İzmir'in kültürel dokusunun oluştuğu yerlerden biri olan Basmane, tarihi yapılarıyla kültürel mirasa ev sahipliği yapıyor. İzmir'in tarihinde iz bırakmış insanların yaşadığı konaklar, mülkiyet sorunları, denetimsizlik, amaç dışı uygulamalar nedeniyle yıkılarak ya da yanarak yok oluyor. İzmir'in en eski yerleşim yerlerinden biri olan Basmane'deki tarihi yapıların durumunu değerlendiren Araştırmacı-Yazar Orhan Beşikçi, tarihi yapıların acilen korunması gerektiğine dikkat çekti. Oteller sokağı olarak bilinen, eski adıyla Dibek Sokak'ta önemli tarihi yapıların bulunduğunu ifade eden Beşikçi, "İzmir mimarisinin en güzel yapılarını bu sokakta görebiliyoruz. 2005 yılında yapılan çalışmalar sonrasında sokak, tarihi kentler birliğinden kentsel dönüşüm ödülü kazanmıştı. Fakat daha sonra yeniden çöküşe geçti. Sokağın hemen girişinde sağ tarafta bulunan bina, Uşakizade ailesine ait. Bina, Uşakizade Latife Hanım'ın babası, İzmir Belediye Başkanlığı yapmış Muammer Bey'in doğduğu konak. Daha sonra bu konak otel olarak kullanıldı ama zaman içerisinde yıprandı ve çöküş dönemi yaşadı. Şu an atıl durumda. Bu binanın acilen restore edilip, koruma altına alınması lazım. Bina, 1850'li yıllarda inşa edilmiş" ifadelerini kullandı.
'TESCİLLİ YAPILARIN KORUNMASI GEREKİYOR'
Geçtiğimiz günlerde Basmane'de İzmir eski Müftüsü Rahmetullah Efendi'nin evinin yandığını hatırlatan Beşikçi, "Korunması gereken çok özel bir binaydı. Kültür ve Turizm Bakanlığı'ndan destek almıştı. Binanın korunması ile ilgili çok uyarılarda bulunduk ama maalesef o da yangına yenik düştü. Zaten İzmir, yakın tarihinde yangınlar, depremler, sel felaketleri gibi nedenlerle birçok yapısını kaybetti" dedi.
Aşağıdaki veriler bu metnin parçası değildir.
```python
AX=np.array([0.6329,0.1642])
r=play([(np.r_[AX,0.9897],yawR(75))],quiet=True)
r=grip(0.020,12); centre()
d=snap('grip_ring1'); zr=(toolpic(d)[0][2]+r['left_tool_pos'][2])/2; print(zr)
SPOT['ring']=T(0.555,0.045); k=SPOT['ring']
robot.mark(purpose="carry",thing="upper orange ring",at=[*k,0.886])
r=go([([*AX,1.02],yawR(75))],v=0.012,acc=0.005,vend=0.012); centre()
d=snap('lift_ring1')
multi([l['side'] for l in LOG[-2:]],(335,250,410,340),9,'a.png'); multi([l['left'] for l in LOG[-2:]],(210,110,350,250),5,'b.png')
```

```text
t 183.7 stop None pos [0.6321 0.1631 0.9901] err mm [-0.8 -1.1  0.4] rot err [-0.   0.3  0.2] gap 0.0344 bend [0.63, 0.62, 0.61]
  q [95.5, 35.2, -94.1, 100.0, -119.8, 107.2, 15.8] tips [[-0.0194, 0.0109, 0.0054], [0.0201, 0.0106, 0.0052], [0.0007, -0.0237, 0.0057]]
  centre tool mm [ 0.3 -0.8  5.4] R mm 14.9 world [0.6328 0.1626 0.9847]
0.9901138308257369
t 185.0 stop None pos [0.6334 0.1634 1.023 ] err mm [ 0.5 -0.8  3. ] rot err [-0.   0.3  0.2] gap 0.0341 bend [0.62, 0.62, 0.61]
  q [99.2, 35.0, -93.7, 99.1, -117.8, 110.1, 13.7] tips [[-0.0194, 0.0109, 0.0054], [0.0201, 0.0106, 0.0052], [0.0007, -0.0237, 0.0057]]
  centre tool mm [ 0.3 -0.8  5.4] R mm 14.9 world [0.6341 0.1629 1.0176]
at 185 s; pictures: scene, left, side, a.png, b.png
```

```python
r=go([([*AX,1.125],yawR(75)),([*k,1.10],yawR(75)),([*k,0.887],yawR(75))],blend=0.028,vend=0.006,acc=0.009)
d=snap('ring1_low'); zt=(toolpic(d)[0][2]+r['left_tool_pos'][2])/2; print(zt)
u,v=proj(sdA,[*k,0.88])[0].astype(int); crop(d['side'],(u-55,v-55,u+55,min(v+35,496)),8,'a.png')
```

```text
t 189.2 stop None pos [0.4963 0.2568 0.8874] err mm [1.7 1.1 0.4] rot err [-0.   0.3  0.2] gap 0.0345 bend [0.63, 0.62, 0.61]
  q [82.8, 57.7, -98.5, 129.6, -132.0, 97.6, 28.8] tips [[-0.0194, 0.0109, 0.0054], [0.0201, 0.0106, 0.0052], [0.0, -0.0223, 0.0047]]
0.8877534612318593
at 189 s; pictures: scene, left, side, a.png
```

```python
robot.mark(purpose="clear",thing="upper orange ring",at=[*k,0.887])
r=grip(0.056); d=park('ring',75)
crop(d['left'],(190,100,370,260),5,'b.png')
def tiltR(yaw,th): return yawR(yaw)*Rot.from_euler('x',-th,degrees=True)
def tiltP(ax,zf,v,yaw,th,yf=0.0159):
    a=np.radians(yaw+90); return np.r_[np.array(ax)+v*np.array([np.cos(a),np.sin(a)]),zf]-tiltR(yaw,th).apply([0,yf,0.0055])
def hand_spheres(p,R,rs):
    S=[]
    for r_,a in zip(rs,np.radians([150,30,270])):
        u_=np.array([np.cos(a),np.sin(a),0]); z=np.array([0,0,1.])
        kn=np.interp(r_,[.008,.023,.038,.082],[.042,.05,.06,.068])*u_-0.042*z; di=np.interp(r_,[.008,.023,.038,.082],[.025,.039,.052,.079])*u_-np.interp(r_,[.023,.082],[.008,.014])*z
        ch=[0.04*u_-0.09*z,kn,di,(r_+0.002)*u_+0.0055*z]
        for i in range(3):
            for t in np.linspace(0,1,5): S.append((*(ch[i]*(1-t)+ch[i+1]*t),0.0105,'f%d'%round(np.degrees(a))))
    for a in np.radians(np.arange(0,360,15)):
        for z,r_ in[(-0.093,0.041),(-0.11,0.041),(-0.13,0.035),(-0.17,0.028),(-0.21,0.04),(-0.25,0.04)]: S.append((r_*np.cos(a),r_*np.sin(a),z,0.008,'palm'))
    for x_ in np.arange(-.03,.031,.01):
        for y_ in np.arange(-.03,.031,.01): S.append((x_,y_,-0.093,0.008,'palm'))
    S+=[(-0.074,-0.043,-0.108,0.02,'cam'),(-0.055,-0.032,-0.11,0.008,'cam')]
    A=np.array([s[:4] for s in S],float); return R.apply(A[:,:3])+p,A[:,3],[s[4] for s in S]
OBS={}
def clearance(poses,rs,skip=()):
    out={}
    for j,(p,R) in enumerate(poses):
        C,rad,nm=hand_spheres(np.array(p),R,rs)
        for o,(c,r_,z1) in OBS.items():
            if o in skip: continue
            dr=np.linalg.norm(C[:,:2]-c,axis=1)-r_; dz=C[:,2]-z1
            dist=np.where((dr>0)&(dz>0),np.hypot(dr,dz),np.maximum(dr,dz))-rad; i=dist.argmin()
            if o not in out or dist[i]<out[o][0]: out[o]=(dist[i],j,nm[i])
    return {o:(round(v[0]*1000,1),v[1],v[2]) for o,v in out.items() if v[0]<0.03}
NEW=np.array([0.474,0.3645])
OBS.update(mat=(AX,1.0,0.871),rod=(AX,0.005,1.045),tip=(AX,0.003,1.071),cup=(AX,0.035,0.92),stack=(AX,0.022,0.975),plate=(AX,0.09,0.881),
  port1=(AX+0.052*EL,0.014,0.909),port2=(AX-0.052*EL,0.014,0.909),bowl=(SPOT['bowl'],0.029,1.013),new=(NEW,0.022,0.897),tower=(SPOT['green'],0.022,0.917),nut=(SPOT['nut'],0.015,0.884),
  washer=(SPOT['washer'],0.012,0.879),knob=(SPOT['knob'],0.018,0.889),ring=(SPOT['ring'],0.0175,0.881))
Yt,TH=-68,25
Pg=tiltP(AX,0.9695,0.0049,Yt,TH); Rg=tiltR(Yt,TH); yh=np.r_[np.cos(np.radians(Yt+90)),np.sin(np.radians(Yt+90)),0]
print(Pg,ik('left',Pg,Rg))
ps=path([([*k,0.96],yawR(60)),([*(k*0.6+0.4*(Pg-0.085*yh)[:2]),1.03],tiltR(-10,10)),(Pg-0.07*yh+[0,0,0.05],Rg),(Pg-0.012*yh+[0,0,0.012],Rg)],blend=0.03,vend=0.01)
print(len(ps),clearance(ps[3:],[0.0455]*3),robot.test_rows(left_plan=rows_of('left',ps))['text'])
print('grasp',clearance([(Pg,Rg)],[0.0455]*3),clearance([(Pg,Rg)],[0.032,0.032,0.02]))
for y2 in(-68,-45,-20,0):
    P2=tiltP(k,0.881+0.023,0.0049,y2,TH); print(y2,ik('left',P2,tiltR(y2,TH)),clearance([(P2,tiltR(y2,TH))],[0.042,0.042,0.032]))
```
Mustafa Kemal Atatürk'ün yakın çalışma arkadaşı Sümerbank'ın kurucusu 1899 doğumlu Nurullah Esat Sümer'in de Oteller Sokağı'nda dünyaya geldiğini belirten Beşikçi, "Evliyazade ailesinin bir dönem yaşamış olduğu konak, ailenin inşa ettiği Evliyazade Camii de bu sokakta. Bu tür yapıların depo, atölye gibi amaç dışı kullanılması, içinde çok kalabalık yaşanması gibi birçok nedenle bu yapıları maalesef kaybediyoruz. Bu tescilli yapıların korunması gerekiyor. Bu koruma sadece kamunun yapacağı iş değil. Sahiplerinin de ilgi göstermesi gerekiyor" açıklamalarında bulundu. İç sokaklarda bulunan eski İzmir mimarisinin çelik perdeler ile örüldüğünü dile getiren Beşikçi, "Bu çelik perdeler korumanın bir parçası olarak görüyor ama değil. Çelik perdeleri yırtarak içeriye giren insanlar binaların bütün madeni aksesuarlarını sökebiliyorlar. Eski İzmir evlerinin çoğunun kapısı ve penceresi yok. Aslında yaşatılması gereken önemli yapılar. Evlerin cumbaları, avluları, kapıları, pencereleri özel olarak tasarlanmış. Bunları kaybediyoruz" dedi.
'KENT ESTETİĞİ AÇISINDAN SON DERECE ÇİRKİN BİR GÖRÜNTÜYE NEDEN OLUYOR'
Akıncı mahallesi, eski adıyla Fettah Mahallesi olan sokakta da çok önemli yapılar olduğunu aktaran Beşikçi, sözlerini şöyle sürdürdü: "Bu yapılardan bir tanesi, belediye tarafından restore edilip Kadın Müzesi haline getirildi. Ama onun hemen karşısındaki konak, yakın zamanda yandı. Kapıları ve pencereleri demir perdelerle kapatılmasına rağmen binalara insanlar girebiliyor. Isınmak için yaktıkları ateş nedeniyle binalar yanıyor. Çare olarak pencere ve kapıların duvarla örülmesi söz konusu oluyor. Böylesine tarihi bir semtte tarihi yapıların kapılarının ve pencerelerinin duvarla örülmesi ve çelik perdelerin yapılması, kent estetiği açısından son derece çirkin bir görüntüye neden oluyor. Bu yapıların arkasında Can Palas olarak bilinen 20'nci yüzyılın başında inşa edilmiş şimdiki adıyla Emniyet Oteli, uzun yıllardan beri atıl durumda. Şimdi İzmir Büyükşehir Belediyesi tarafından satın alındı ve restore edilecek. Buradaki yapılara örnek olması açısından önemli."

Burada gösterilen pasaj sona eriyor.